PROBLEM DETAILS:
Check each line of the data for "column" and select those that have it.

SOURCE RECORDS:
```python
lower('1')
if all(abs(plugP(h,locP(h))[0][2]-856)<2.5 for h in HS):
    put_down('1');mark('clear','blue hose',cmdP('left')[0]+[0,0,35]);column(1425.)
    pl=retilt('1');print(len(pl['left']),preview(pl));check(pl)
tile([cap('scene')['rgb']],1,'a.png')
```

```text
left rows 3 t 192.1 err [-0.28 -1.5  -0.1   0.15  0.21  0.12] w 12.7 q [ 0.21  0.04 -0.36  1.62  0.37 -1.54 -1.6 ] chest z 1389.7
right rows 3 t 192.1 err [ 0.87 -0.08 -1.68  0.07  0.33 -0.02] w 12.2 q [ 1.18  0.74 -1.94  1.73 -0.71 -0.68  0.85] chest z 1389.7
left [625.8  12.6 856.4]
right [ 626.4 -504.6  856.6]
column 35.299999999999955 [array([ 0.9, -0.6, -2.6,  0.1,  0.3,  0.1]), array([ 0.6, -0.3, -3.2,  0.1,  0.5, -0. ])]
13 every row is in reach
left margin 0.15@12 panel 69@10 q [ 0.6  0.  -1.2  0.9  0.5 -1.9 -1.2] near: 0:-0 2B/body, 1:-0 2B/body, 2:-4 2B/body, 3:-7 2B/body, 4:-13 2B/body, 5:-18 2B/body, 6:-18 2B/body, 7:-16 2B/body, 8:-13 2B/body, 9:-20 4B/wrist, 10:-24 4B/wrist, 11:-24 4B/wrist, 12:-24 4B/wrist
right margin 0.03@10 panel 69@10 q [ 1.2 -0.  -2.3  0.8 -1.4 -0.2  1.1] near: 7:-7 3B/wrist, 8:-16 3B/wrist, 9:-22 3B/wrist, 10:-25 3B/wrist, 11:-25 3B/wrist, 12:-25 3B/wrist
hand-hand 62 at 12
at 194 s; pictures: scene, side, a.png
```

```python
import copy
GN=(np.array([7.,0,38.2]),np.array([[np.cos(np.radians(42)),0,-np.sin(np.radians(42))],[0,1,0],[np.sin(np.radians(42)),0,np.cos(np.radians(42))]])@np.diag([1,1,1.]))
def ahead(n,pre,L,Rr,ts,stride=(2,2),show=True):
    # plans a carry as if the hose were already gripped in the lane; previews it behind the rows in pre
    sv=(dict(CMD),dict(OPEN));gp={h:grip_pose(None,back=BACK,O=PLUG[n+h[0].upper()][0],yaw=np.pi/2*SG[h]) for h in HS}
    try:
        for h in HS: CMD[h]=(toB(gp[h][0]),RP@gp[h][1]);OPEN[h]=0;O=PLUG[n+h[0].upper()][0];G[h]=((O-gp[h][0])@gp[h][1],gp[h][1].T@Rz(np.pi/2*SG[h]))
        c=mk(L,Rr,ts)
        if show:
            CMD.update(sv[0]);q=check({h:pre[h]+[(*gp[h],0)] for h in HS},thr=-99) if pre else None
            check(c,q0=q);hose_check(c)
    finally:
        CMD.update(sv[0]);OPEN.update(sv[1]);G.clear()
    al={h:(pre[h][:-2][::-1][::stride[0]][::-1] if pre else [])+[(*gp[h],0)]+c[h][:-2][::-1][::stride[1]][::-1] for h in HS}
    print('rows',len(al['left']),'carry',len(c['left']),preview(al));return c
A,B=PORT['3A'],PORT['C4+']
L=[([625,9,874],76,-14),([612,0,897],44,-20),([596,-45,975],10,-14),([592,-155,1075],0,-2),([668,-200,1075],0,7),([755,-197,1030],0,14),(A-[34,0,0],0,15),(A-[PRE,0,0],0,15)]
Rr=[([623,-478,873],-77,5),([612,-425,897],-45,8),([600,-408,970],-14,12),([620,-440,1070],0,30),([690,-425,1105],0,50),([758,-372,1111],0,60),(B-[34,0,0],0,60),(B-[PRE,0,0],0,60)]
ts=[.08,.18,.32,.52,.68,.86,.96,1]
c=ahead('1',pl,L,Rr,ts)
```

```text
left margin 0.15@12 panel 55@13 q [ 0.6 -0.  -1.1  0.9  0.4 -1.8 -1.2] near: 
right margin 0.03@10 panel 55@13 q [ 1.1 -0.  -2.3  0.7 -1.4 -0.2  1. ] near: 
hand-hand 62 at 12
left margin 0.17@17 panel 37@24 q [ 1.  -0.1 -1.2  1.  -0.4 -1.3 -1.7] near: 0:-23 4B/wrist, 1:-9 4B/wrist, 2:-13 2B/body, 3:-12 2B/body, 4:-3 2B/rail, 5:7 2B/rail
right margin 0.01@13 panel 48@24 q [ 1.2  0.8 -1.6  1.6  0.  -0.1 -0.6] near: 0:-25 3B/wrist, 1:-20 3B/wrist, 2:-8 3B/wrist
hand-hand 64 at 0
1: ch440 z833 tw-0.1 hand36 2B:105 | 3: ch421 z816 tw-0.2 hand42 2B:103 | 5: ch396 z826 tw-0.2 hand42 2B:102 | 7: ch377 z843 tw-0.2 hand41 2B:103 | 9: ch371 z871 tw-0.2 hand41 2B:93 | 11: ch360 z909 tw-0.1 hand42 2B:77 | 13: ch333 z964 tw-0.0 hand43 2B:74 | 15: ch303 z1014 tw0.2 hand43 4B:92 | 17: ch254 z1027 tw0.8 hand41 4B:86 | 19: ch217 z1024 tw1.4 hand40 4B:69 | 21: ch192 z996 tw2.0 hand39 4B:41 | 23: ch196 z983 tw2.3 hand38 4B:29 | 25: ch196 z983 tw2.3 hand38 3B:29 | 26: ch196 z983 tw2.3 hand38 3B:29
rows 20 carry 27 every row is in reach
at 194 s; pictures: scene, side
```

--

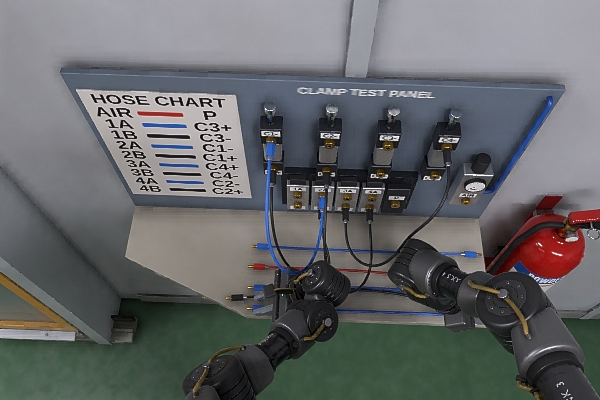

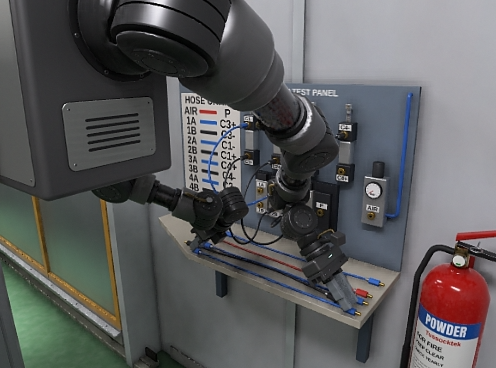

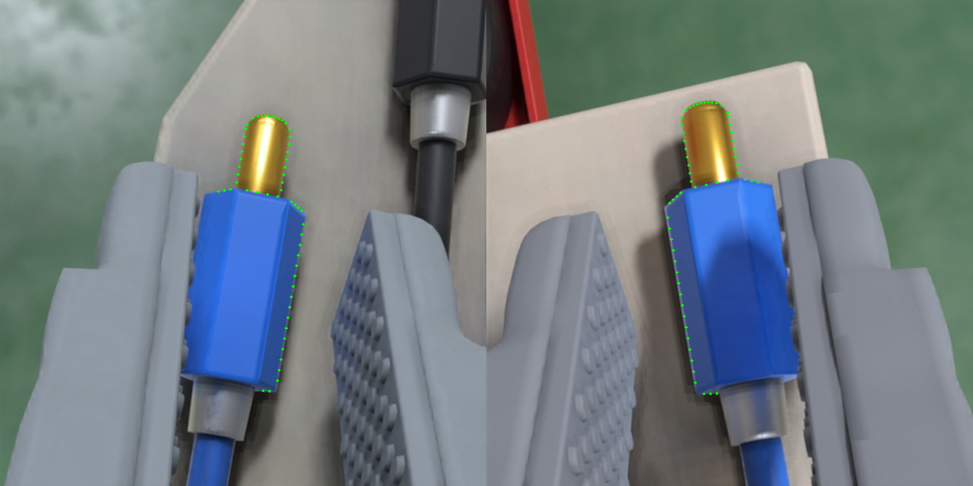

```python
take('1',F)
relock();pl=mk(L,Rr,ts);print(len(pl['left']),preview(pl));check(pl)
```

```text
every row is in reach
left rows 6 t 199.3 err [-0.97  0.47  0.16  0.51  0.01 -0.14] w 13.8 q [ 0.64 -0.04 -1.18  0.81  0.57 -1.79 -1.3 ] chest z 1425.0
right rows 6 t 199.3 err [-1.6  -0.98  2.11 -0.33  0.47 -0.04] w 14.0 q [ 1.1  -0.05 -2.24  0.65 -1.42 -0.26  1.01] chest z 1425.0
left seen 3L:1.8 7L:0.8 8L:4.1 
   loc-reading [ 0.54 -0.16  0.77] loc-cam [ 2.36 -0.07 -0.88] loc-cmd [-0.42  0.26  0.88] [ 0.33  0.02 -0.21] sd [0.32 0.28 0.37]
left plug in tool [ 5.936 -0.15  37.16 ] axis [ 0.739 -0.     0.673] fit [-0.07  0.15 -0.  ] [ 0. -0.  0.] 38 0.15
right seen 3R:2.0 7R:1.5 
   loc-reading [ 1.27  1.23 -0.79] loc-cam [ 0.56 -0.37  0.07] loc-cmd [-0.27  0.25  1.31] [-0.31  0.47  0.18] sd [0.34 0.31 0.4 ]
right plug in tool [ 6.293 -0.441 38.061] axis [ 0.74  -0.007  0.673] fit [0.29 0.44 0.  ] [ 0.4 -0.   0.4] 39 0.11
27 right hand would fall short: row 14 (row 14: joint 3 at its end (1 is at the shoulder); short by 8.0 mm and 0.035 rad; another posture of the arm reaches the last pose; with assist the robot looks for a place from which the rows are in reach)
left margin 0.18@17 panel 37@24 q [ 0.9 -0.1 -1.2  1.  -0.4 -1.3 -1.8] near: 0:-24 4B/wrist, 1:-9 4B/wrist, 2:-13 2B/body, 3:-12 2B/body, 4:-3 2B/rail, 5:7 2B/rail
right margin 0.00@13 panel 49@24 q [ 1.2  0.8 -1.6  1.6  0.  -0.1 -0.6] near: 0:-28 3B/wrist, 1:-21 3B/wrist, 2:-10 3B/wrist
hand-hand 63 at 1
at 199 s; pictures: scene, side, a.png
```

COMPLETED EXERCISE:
    put_down('1');mark('clear','blue hose',cmdP('left')[0]+[0,0,35]);column(1425.)
column 35.299999999999955 [array([ 0.9, -0.6, -2.6,  0.1,  0.3,  0.1]), array([ 0.6, -0.3, -3.2,  0.1,  0.5, -0. ])]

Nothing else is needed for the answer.